The Web Content Accessibility Guidelines (WCAG), produced by the World Wide Web Consortium (W3C), have come the closest to establishing a set of standards that constitute website accessibility. Although not definitive, WCAG has been internationally recognized and cited by the U.S. courts. The guidelines have been periodically updated over the years—the most recent iteration, Level AA 2.1, became official June 5, 2018.
In the absence of an explicit law, it gives companies a good place to start with a series of “success criteria” that may be used to gauge site usability—for example, color contrast, website structure, audio control, text resize, keyboard-only function, clear and unique page titles, and adjustable time. According to Rivenburgh, companies that don’t meet every criteria don’t necessarily have an inaccessible site. Organizations that strive to conform to standards can make strides toward inclusiveness and potentially steer clear of litigation.
Getting Started
Step 1 toward better site accessibility is simply knowing where you stand.
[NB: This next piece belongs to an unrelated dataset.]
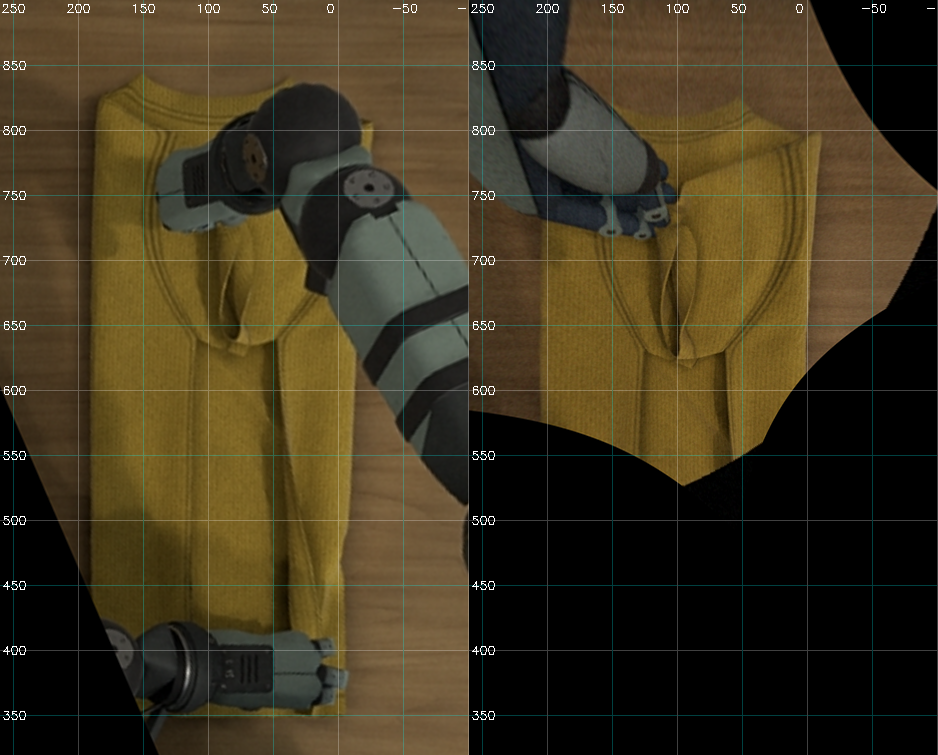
Sean Bradley is co-founder, president and chief strategy officer of AudioEye, a company that uses machine learning and artificial intelligence to analyze and dynamically manipulate clients’ web content for better accessibility. “Nine times out of 10, we get a phone call because somebody got served a legal demand letter or a lawsuit, and they didn’t know that ADA applying to websites was even a thing. What it comes down to is education, we call it the ‘inclusion revolution,’” says Bradley, who launched his company in 2005 after his brother learned he had a degenerative eye disease.
While companies such as AudioEye can do the heavy lifting for site adjustments, companies can conduct their own accessibility audits using such tools as Google Chrome Auditor to determine where they’re falling short. Simply attempting to navigate the site without the aid of a mouse also will give companies a good idea as to how easy or difficult it is for a disabled visitor.
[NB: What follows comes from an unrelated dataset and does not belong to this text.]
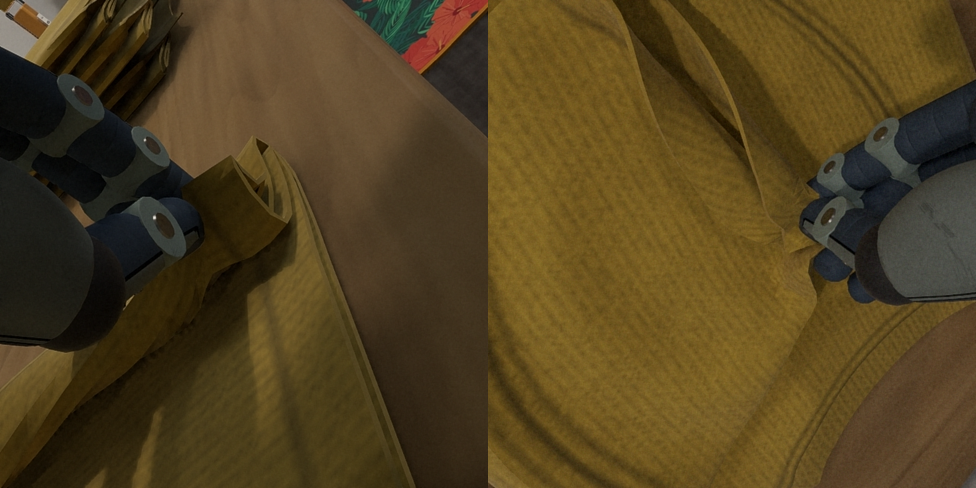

As part of the modification process, Bradley recommends that website owners establish a grievance procedure so site visitors who encounter an access barrier have a mechanism to report issues and a direct interface for doing so, whether that’s sending an email, making a phone call, or submitting an accessible web form. This information is typically promoted within the accessibility statements you’ll find on some company websites—such as those found at Princess House, Jeunesse, MONAT and Nu Skin.
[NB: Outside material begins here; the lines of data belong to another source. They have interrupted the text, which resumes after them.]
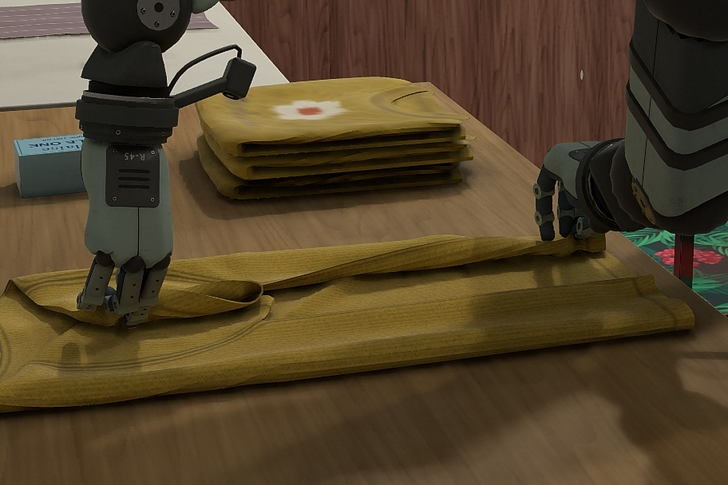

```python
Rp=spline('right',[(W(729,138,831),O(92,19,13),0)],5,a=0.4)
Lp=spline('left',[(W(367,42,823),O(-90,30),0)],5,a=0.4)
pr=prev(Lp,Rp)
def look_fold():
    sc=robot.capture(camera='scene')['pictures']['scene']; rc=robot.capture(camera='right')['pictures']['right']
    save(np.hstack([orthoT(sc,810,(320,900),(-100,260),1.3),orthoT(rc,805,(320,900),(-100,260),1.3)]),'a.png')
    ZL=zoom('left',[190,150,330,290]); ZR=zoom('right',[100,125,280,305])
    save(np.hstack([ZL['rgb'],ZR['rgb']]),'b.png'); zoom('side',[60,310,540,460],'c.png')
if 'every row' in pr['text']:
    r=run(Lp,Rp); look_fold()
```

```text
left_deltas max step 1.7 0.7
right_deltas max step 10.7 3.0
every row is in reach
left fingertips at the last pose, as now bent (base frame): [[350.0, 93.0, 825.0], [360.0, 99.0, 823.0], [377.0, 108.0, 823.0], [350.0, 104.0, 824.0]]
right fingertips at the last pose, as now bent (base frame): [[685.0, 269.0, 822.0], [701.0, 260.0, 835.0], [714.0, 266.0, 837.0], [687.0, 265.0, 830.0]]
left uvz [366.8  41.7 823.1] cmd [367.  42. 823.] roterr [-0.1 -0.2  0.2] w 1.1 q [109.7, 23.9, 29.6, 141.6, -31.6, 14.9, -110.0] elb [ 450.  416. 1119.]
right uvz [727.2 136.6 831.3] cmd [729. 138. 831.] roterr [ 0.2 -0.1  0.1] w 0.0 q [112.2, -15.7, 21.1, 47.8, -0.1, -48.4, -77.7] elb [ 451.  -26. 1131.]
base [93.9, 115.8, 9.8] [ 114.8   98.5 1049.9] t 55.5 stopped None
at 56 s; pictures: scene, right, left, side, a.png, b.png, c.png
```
Mobile assets also are potentially vulnerable to lawsuits if they present access barriers. Bradley says there have been recent lawsuits filed specific to native apps. If a company is rebuilding its website, a “mobile first” will help ensure a consistent experience across the board. App designers and developers increasingly have been referring to WCAG AA 2.1 guidelines to ensure their digital assets are accessible.
According to Bradley, the expense associated with achieving and sustaining compliance varies based on the size and complexity of the website, and the approach taken to test and remediate issues. In the future, increased automation will reduce the manual component of making sites accessible and make the transition more cost-effective, he says.
Compliance isn’t a one-and-done project; it’s an ongoing process as new content is added. Getting out ahead of these challenges today can mitigate risk tomorrow.
Josh Bennett, director of UX at LifeVantage, recommends that companies looking to become more compliant read up on ADA regulations and “make it a part of how you write code every day. It’s a mindset. If you’re going to build a commercial building, it has to have a wheelchair access ramp. Why would you build a website these days and cut off someone with a disability?”